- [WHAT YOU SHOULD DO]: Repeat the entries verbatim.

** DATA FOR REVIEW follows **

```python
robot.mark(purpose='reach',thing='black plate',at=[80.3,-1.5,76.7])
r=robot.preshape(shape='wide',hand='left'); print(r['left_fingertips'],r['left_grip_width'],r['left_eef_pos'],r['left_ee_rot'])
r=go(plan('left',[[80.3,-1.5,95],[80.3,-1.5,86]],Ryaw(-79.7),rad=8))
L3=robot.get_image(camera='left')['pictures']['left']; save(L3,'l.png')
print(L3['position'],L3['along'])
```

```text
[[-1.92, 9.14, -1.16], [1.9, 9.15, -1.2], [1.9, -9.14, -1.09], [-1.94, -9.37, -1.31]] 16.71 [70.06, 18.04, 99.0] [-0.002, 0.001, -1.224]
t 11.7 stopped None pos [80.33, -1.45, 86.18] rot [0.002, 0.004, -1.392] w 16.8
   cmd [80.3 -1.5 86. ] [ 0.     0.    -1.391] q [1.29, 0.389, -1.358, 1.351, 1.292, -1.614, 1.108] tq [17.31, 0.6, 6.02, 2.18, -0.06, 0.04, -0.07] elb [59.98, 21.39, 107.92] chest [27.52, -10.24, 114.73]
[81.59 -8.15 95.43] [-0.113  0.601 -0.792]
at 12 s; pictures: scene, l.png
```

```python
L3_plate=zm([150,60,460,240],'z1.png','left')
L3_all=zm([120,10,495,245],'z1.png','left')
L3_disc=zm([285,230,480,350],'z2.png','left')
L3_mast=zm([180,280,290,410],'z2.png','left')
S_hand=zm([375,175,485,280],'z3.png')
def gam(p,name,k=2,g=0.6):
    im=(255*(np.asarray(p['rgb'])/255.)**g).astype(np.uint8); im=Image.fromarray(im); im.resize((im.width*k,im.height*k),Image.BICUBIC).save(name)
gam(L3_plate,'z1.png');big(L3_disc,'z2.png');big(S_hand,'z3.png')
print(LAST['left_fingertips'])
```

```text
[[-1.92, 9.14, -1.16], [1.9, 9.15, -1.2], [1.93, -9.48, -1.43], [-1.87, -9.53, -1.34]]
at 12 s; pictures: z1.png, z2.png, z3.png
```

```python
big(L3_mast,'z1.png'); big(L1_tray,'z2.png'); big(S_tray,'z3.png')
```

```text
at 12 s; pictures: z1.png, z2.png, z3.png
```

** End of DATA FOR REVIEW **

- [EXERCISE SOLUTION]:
```python
robot.mark(purpose='reach',thing='black plate',at=[80.3,-1.5,76.7])
r=robot.preshape(shape='wide',hand='left'); print(r['left_fingertips'],r['left_grip_width'],r['left_eef_pos'],r['left_ee_rot'])
r=go(plan('left',[[80.3,-1.5,95],[80.3,-1.5,86]],Ryaw(-79.7),rad=8))
L3=robot.get_image(camera='left')['pictures']['left']; save(L3,'l.png')
print(L3['position'],L3['along'])
```

```text
[[-1.92, 9.14, -1.16], [1.9, 9.15, -1.2], [1.9, -9.14, -1.09], [-1.94, -9.37, -1.31]] 16.71 [70.06, 18.04, 99.0] [-0.002, 0.001, -1.224]
t 11.7 stopped None pos [80.33, -1.45, 86.18] rot [0.002, 0.004, -1.392] w 16.8
   cmd [80.3 -1.5 86. ] [ 0.     0.    -1.391] q [1.29, 0.389, -1.358, 1.351, 1.292, -1.614, 1.108] tq [17.31, 0.6, 6.02, 2.18, -0.06, 0.04, -0.07] elb [59.98, 21.39, 107.92] chest [27.52, -10.24, 114.73]
[81.59 -8.15 95.43] [-0.113  0.601 -0.792]
at 12 s; pictures: scene, l.png
```

```python
L3_plate=zm([150,60,460,240],'z1.png','left')
L3_all=zm([120,10,495,245],'z1.png','left')
L3_disc=zm([285,230,480,350],'z2.png','left')
L3_mast=zm([180,280,290,410],'z2.png','left')
S_hand=zm([375,175,485,280],'z3.png')
def gam(p,name,k=2,g=0.6):
    im=(255*(np.asarray(p['rgb'])/255.)**g).astype(np.uint8); im=Image.fromarray(im); im.resize((im.width*k,im.height*k),Image.BICUBIC).save(name)
gam(L3_plate,'z1.png');big(L3_disc,'z2.png');big(S_hand,'z3.png')
print(LAST['left_fingertips'])
```

```text
[[-1.92, 9.14, -1.16], [1.9, 9.15, -1.2], [1.93, -9.48, -1.43], [-1.87, -9.53, -1.34]]
at 12 s; pictures: z1.png, z2.png, z3.png
```

```python
big(L3_mast,'z1.png'); big(L1_tray,'z2.png'); big(S_tray,'z3.png')
```

```text
at 12 s; pictures: z1.png, z2.png, z3.png
```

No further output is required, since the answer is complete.